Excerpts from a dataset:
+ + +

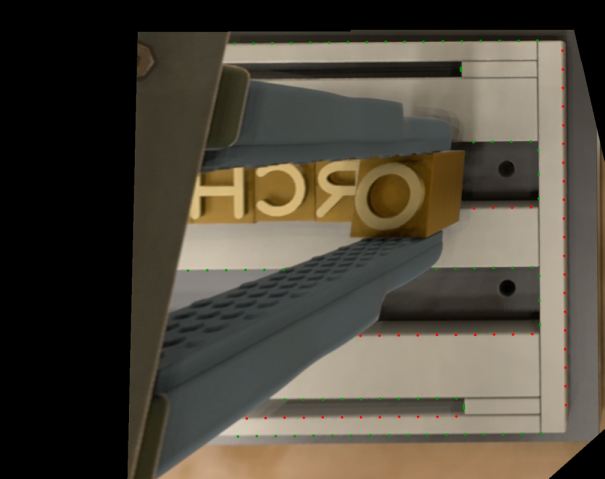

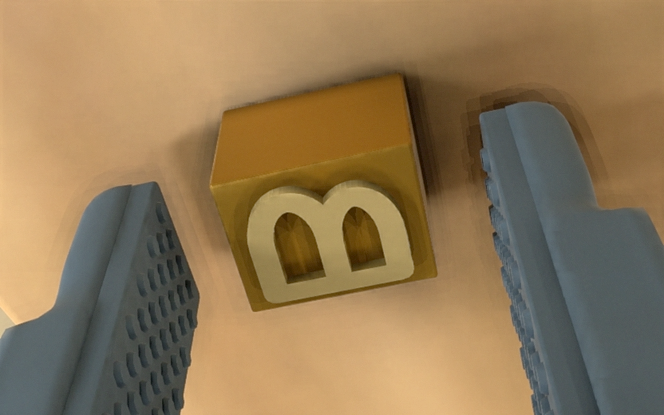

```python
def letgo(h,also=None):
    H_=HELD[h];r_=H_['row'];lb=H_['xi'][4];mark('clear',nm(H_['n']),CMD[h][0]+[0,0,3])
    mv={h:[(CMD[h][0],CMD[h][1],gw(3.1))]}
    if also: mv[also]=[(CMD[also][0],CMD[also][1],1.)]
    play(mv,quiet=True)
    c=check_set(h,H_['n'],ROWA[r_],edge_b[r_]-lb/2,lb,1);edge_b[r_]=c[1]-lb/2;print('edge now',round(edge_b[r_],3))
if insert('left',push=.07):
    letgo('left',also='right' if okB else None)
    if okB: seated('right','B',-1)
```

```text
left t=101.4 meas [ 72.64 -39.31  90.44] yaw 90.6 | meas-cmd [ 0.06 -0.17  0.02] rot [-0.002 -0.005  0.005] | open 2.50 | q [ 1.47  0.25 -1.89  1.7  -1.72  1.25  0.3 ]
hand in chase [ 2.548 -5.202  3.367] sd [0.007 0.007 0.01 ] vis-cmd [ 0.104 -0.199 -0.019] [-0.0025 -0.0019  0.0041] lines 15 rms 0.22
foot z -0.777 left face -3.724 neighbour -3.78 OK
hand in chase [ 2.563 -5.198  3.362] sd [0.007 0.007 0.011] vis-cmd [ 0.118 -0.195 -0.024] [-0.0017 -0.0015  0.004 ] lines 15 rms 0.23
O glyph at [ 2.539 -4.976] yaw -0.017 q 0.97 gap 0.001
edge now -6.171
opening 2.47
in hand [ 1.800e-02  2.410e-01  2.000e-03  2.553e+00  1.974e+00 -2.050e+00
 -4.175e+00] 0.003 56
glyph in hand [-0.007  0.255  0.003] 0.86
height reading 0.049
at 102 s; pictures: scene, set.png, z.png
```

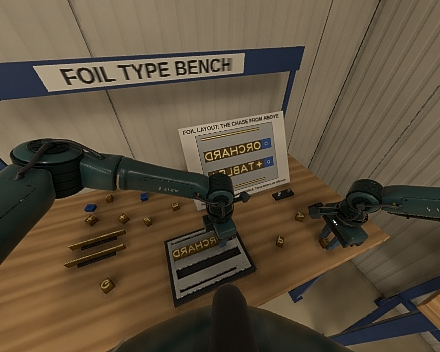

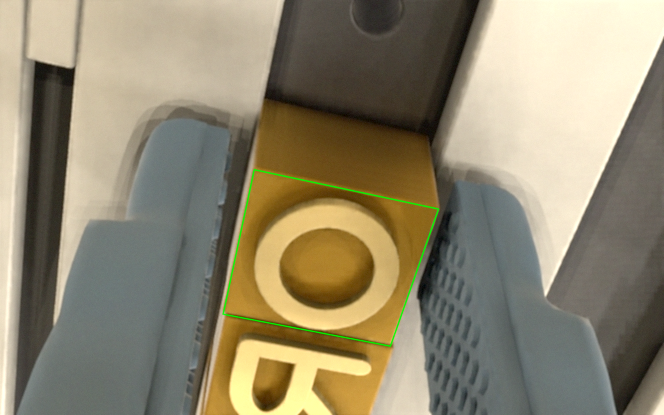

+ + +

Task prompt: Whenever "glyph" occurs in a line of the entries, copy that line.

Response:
O glyph at [ 2.539 -4.976] yaw -0.017 q 0.97 gap 0.001
glyph in hand [-0.007  0.255  0.003] 0.86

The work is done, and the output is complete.